These drugs also provide less reinforcement of inappropriate use. Because they are more difficult to convert into injectable forms, they have a lower potential for diversion and a lower street price than short-acting opioids. The vast majority of prescription opioid abuse or drug diversion cases investigated by the Drug Enforcement Administration, state medical boards, and other regulatory or law enforcement agencies involve short-acting opioids--sustained-release opioids are rarely a problem. A recent study by D.E. Joranson and colleagues showed that with increased use of sustained-release opioids, medical emergencies related to abuse of prescription opioids have decreased.


Drug Selection

A careful review of the patient's medical history is the first essential in choosing a medication. Patients with chronic pain can often tell what has worked in the past and what has not. In one study of cancer patients using opioid analgesics, 44% required trials of two or more opioids, and 20% required three or more, before achieving satisfactory pain relief without intolerable side effects. As in selecting any drug, both adverse and beneficial effects must be evaluated in the context of the individual patient's current physical condition.

Morphine. Of the sustained-release opioids, morphine is considered by many to be the gold standard, probably because it was the first sustained-release drug that allowed adequate dosing. The designation is more historic than clinically significant, however.
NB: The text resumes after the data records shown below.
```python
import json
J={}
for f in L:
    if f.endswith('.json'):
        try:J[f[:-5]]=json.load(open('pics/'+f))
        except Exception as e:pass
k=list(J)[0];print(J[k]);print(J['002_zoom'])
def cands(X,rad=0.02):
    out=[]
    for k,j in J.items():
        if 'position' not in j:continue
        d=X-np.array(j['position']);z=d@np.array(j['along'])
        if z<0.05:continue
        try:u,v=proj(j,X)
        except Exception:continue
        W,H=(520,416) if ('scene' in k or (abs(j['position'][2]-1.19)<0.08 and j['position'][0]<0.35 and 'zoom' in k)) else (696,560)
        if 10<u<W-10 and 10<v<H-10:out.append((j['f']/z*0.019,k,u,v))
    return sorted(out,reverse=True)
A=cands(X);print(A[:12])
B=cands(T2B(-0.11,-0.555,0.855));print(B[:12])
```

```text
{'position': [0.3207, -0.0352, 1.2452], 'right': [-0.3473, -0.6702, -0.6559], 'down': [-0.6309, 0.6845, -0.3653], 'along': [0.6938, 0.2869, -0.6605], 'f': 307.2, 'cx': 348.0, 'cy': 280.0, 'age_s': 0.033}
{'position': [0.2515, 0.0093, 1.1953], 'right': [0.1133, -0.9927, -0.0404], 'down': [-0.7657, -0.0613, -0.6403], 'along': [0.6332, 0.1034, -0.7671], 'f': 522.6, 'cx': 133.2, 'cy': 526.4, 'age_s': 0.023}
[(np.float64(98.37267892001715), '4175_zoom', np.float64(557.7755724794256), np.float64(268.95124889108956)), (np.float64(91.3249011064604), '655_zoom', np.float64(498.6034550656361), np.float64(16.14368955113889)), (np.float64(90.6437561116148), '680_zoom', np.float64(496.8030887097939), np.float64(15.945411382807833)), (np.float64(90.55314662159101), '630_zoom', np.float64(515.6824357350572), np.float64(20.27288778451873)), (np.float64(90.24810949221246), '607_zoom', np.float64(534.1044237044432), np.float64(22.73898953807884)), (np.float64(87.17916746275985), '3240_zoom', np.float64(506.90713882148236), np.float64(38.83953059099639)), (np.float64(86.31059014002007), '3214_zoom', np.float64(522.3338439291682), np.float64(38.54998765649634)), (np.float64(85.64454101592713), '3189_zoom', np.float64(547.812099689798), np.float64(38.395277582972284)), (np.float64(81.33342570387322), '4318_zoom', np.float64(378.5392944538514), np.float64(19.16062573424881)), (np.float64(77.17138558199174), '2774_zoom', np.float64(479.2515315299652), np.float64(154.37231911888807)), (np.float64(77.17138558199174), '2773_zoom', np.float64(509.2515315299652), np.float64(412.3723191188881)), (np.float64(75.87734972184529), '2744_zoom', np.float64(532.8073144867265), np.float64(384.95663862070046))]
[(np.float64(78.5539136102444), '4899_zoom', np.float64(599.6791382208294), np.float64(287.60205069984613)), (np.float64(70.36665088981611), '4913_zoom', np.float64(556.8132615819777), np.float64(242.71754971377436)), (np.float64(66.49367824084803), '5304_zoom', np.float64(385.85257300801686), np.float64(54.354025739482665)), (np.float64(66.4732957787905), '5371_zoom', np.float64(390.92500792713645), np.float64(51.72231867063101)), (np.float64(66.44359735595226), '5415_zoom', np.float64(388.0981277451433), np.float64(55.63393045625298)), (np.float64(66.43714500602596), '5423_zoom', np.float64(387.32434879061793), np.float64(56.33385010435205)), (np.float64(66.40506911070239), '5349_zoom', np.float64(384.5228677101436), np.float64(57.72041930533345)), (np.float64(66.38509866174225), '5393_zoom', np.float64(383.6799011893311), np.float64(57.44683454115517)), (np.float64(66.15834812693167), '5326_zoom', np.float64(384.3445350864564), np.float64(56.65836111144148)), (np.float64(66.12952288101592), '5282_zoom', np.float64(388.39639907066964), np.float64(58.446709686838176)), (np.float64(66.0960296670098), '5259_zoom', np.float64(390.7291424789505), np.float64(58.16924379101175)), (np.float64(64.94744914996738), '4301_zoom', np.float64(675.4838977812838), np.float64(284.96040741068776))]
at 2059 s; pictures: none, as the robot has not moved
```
In comparison to other opioids, morphine generally causes more nausea and pruritus. It also has the disadvantage of being relatively hydrophilic, which delays its transport across the blood-brain barrier. In addition, morphine has several active metabolites whose levels can vary with renal or hepatic function. The drug apparently induces its own metabolism, which makes it difficult to maintain a steady serum level.

Fentanyl. Because of these problems, fentanyl, a derivative of meperidine, was specifically designed to substitute for morphine in operative anesthesia. It is lipophilic and therefore faster acting. Of greater import, however, is that its potency is hundreds of times greater than morphine's. Microgram amounts, administered by a transdermal patch, can provide pain relief for up to 72 hours. Because fentanyl does not traverse the gastrointestinal tract, it causes less constipation than other sustained-release opioids and does not induce liver metabolism through first-pass effects. It also does not appear to have active metabolites.

Oxycodone is sometimes thought of as a weak opioid, probably because it has been formulated in low-dose pills. Like fentanyl, however, it is more potent than morphine and is associated with fewer adverse effects. A sustained-release formulation, introduced about five years ago, has quickly become the most popular opioid for treatment of chronic noncancer pain in the United States.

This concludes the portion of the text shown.